Y con los límites hemos topado, en este caso, con motivo de la clasificación por edades. Es curioso pero, cuando yo era pequeño, sólo había dos clasificaciones posibles: un rombo (apto para mayores de 14) y dos rombos (apto para mayores de 18). Sólo dos, fíjese usted. Pero esas dos clasificaciones iban a misa, oiga. Al margen de los criterios que se siguieran (y que, lógicamente, estaban regidos por la moral de la época), lo cierto es que se tomaban muy en serio y rara vez se pasaban por alto. Ahora, paradójicamente, hay un sinfín de clasificaciones  (he contado hasta ocho) que, curiosamente, solo llegan a recomendaciones y que la mayor parte de las veces son soberanamente ignoradas, bien por desprecio a los límites en sí mismos, bien por la mera imposibilidad de aplicar dichos límites en un mundo con información cada vez más ubicua (sí, no es posible poner puertas al campo…).
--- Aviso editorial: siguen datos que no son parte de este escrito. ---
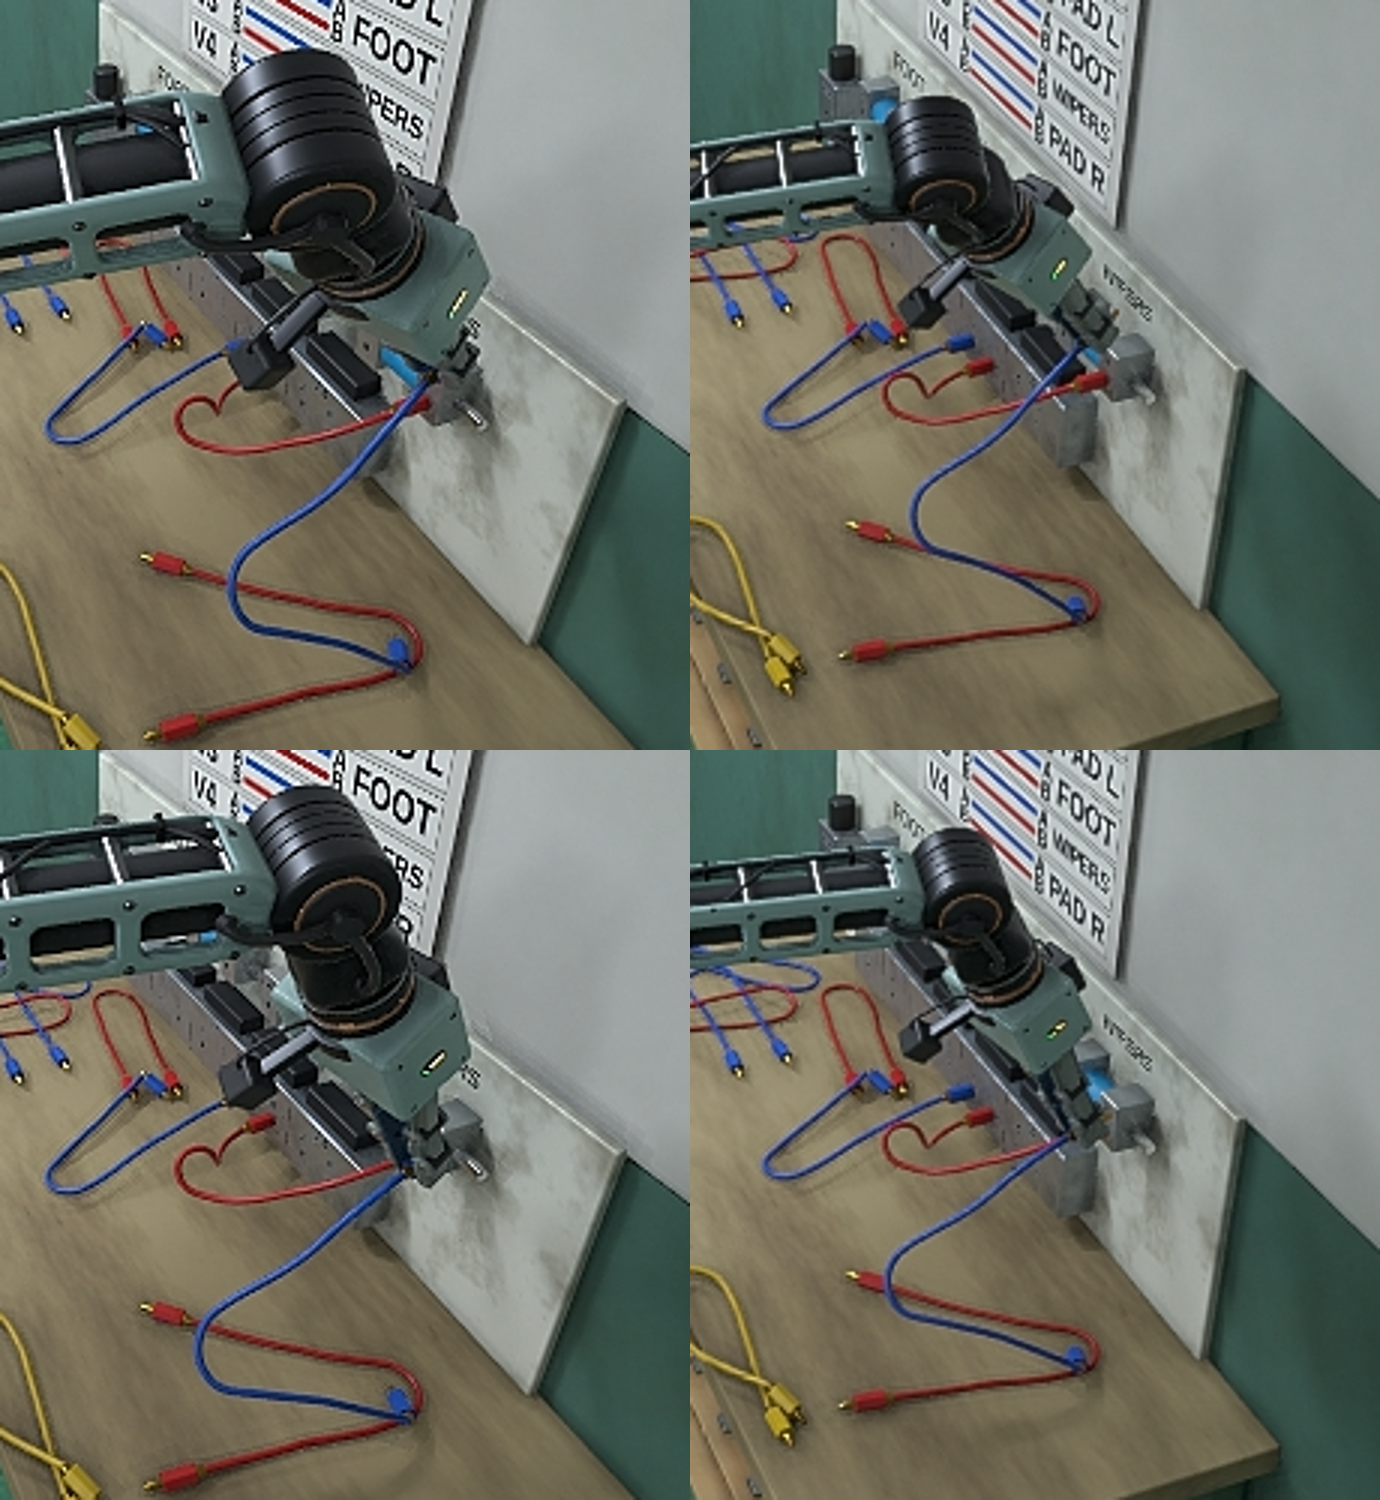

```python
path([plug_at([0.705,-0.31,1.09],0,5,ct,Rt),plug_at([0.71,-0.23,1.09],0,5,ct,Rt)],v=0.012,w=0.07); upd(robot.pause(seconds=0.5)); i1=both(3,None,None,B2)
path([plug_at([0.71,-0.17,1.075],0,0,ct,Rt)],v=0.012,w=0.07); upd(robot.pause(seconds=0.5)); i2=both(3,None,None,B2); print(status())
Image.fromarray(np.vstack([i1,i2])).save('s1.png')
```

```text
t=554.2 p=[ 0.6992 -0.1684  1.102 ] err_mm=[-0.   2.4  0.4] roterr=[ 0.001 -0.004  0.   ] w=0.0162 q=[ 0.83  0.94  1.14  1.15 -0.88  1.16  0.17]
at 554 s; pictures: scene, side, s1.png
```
Bien, señores; queríamos libertad y aquí la tenemos. Y éste es el precio, ni más ni menos. No puede haber libertad sin responsabilidad. Y, sintiéndolo mucho, en un mundo libre es responsabilidad de cada cual decidir si se suicida o no. ¿O quizás ya no es así? Es curioso, pero tenemos tanta “libertad para elegir” que parece que hayamos perdido la capacidad de elección. El resultado práctico es que todos podemos verlo todo. Y de ahí se desprende un corolario tan triste como peligroso: Si algo no es adecuado para alguien entonces no es adecuado para nadie. De nuevo: sin responsabilidad, adiós libertad.

La libertad sólo se da entre limites. Límites que muchas veces han de ser autoimpuestos. O bien, vigilados por aquellos que son nuestros tutores mientras adquirimos el criterio y la responsabilidad que nos permita conocer cuáles son esos límites y actuar en consecuencia. Personalmente, hace tiempo que sé que hay determinadas historias que prefiero no ver. Pero me parecería ridículo pretender que nadie más pudiera ver algo sólo porque a mí podría hacerme daño.

«Así pues, reivindico mi libertad soberana para ver o no ver lo que me dé la gana: Quiero poder ver películas sobre suicidios y acosos sin que nadie pretenda concienciarme o prevenirme, sobre guerras en las que la gente se mata y muere, sobre aventuras imposibles con sexo explícito o implícito no necesariamente seguro o consentido, con relaciones de poder en las que quizás sean los malos quienes se salgan con la suya. No necesito moralejas, ni la guía de un psicólogo para no confundir la ficción con la realidad, ni que me eduquen con conclusiones moral o políticamente correctas, que para eso ya tengo a los políticos cuyas historias, por cierto, entran en la categoría de las que no quiero ver.»

Qué le vamos a hacer, quizás sea un pervertido, pero siempre me ha gustado ser yo quien decida sobre qué entra y qué no entra en mi mente. Y, por supuesto, siempre, siempre, sacar mis propias conclusiones.